JLL has revealed that Asia Pacific cities are still behind those in North America and Europe in terms of intensity of investment.
Despite the increasing popularity of Asia Pacific cities as global property Investment destinations, only four cities in the region (Hong Kong, Tokyo, Melbourne and Sydney) managed to make into the top 30 according to JLL’s recent report.
Singapore relaxes cooling measures
“Although the emerging cities of Asia Pacific are attracting an ever greater share of global real estate investment, our latest index shows there is some way to go before they punch their weight in terms of investment intensity,” said Megan Walters, head of research for JLL Asia Pacific. “The balance is starting to shift, however, as real estate investors are looking more and more to developing cities to satisfy their diversification requirements.”
JLL’s Top 30 list ranks world cities by comparing the volume of direct commercial real estate investment in a city over a three-year period relative to its economic size.
While boasting huge investment potential, emerging world cities will need to boost transparency, improve regulatory oversight and build robust financial platforms in order to attract real estate investors in the long term, JLL said.
Positive outlook for Chinese property market
For Chinese cities such as Shanghai and Beijing, their opportunities for growth on property investment intensity are huge.

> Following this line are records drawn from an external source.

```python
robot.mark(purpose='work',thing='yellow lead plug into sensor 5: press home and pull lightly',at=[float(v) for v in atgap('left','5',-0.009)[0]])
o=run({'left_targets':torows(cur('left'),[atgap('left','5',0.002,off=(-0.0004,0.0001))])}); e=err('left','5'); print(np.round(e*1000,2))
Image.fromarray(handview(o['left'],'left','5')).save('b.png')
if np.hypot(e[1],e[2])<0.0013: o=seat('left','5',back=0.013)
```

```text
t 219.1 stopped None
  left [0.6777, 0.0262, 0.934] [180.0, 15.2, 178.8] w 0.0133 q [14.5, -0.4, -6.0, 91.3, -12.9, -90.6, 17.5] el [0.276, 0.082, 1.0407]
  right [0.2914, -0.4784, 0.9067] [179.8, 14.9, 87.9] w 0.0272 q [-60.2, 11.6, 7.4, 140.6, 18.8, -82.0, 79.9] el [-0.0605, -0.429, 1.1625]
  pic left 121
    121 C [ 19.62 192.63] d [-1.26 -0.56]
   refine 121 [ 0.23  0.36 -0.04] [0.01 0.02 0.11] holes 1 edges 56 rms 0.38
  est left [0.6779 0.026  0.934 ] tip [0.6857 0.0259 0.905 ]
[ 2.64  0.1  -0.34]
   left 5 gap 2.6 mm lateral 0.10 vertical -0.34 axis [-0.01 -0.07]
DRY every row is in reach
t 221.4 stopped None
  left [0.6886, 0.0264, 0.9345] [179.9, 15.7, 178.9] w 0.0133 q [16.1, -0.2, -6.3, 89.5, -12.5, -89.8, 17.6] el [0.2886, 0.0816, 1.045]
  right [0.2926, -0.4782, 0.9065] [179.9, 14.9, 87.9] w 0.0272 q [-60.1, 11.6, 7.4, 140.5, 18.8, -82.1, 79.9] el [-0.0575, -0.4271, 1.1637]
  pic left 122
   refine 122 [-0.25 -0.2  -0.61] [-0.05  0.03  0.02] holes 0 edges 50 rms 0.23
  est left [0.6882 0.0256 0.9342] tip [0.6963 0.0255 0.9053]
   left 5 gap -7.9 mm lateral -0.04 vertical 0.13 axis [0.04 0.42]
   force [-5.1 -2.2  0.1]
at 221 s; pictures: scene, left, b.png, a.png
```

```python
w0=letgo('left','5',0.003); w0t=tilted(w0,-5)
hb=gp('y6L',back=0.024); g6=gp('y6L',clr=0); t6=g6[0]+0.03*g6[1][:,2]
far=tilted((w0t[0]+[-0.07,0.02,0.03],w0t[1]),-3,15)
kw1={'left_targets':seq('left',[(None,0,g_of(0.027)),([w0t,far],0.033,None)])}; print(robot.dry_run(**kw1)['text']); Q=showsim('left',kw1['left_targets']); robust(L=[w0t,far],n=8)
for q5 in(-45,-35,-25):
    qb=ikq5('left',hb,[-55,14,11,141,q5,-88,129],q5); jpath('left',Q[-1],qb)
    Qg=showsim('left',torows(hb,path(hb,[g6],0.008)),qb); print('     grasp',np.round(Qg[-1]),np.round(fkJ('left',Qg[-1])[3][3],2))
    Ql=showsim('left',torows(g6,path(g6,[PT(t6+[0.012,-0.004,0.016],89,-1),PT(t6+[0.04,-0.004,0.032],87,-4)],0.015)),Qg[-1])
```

Joe Zhou, head of research for JLL China, said:
“Shanghai and Beijing have been identified as some of the world’s fastest growing city economies and are making their mark globally as real estate investment destinations. These cities sit consistently in the top 30 in terms of absolute real estate investment volumes, though they have not yet broken into the top tier of the Investment Intensity Index. This highlights an immense opportunity for growth.”